Будочник – блюститель порядка в пушкинской Москве. Для устрашения населения он был вооружён средневековой алебардой, пригодной разве что для рубки капусты. Грязные, небритые, мрачные будочники были посмешищем москвичей. Их неряшливость, нерадивость и пристрастие к «физическому порицанию», как тогда вежливо называли мордобой, были притчей во языцех.
„Мужики“
Под словом «мужик» разумели не только крестьян и дворовую челядь, но и сапожников, каретников, разносчиков рыбы, мясников с деревянными лотками на голове и огромными ножами у пояса.
Многие из них были крепостные, которых помещики отпускали в город на оброк. В городе они занимались каким-либо ремеслом, но, оставаясь собственностью барина, должны были высылать ему большую часть своего заработка.
Помещик мог в любой момент отозвать мастера из Москвы в деревню и заставить его возить навоз, чистить конюшни или работать на скотном дворе.
„Возок несётся по Тверской" …
За Триумфальной площадью начиналась Тверская улица. Она была уже не такая широкая и не такая прямая, как Тверская-Ямская. Один дом выбегал на несколько шагов вперёд будто для того, чтобы посмотреть, что делается на улице; другой, точно смущаясь своей неприглядности, отодвинулся назад.

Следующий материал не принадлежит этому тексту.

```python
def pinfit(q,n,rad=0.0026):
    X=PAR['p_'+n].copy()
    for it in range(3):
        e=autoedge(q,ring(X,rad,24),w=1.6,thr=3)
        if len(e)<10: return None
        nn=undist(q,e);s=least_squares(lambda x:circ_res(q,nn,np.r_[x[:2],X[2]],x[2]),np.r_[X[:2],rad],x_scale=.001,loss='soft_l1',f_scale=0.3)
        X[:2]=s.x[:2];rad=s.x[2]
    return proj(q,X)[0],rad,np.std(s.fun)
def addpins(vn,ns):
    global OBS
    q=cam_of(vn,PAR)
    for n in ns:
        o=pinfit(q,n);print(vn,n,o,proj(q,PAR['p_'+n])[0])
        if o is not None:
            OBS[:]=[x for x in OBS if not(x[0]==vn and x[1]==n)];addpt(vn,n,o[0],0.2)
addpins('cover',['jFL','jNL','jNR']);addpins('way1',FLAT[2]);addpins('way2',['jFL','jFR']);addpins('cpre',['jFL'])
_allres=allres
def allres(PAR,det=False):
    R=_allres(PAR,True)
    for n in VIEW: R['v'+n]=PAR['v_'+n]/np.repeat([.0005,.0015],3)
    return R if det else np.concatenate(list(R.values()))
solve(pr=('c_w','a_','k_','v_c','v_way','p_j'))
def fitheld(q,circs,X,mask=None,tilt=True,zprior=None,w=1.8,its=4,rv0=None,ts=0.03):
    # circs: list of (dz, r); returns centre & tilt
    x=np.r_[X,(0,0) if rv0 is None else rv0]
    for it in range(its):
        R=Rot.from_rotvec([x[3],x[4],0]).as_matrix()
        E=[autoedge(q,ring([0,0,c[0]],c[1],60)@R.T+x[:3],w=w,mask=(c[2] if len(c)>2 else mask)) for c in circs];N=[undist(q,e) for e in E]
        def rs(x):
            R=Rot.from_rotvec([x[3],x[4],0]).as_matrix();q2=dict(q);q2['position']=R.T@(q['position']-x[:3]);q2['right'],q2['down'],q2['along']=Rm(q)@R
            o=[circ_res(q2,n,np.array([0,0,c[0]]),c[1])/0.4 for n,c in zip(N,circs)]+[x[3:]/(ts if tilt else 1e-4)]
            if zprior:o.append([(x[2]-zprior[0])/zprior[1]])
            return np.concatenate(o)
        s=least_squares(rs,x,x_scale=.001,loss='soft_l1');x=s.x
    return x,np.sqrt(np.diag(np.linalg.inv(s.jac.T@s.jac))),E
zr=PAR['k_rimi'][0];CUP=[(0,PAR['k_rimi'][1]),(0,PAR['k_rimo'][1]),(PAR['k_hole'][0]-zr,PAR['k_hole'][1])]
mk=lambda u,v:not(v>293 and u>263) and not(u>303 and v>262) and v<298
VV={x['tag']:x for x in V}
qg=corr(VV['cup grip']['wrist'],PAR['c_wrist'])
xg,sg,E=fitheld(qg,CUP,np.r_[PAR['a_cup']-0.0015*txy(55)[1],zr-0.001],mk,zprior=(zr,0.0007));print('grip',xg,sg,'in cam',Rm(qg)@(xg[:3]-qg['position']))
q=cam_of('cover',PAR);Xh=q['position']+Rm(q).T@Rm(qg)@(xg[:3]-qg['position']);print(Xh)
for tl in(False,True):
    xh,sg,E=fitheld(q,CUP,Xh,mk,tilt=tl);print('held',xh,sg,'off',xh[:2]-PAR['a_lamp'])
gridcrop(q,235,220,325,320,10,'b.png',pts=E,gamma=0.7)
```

Между двумя богатыми каменными домами неожиданно приютился ветхий деревянный домишко. Он давно бы развалился, не поддержи его соседи с обеих сторон. Рядом с великолепным дворцом – грязная харчевня. Тут же церковь, а около неё бойкая торговля брагой.

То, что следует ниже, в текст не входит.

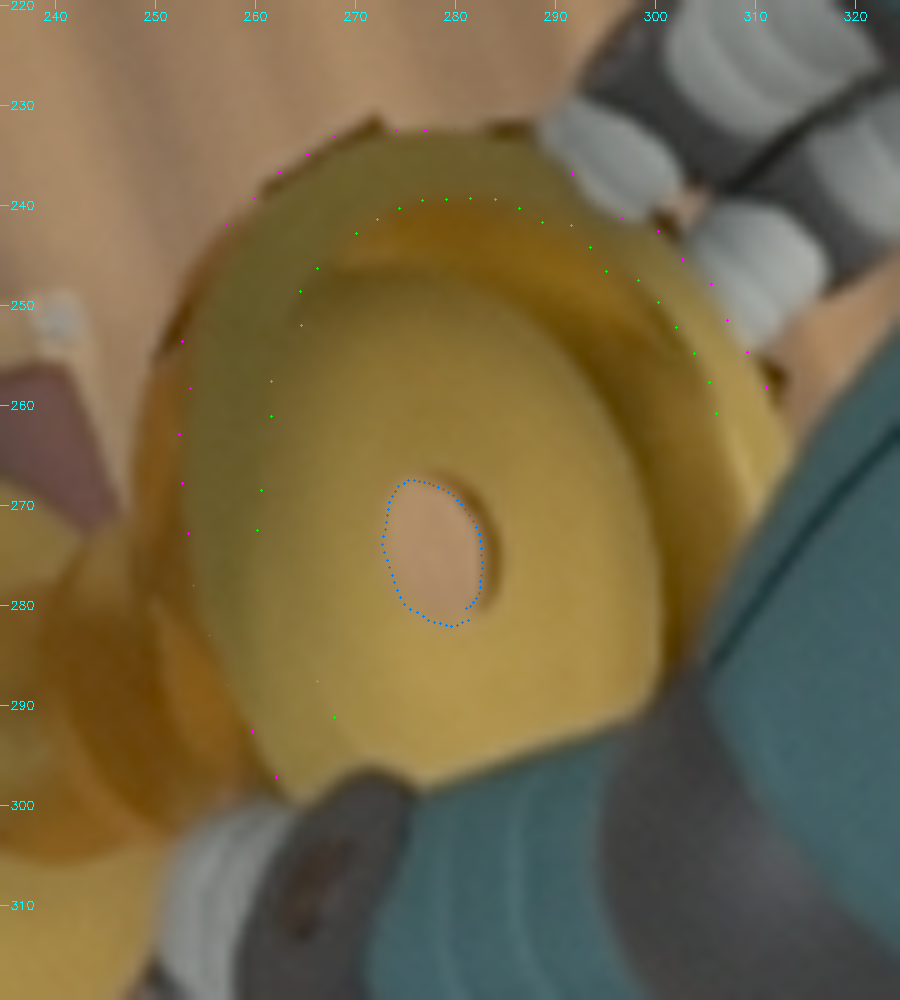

«Нестись» по Тверской было не так-то просто. Возы со всякой всячиной подъезжали к многочисленным лавкам и становились не вдоль, а поперёк улицы. «Спрашивается: на чём основано право возов становиться поперёк улицы и загораживать её, когда улица есть земля городская, и пользование ею принадлежит всем обывателям города, а не тому или другому лицу, хотя бы он был извозчик или лавочник?» – патетически вопрошал современник.
Не только проехать, но даже и пройти по Тверской было не всегда легко. Пешеход рисковал наткнуться на вёдра, кадки, мешки, корыта с овсом для лошадей, которые стояли прямо на тротуарах.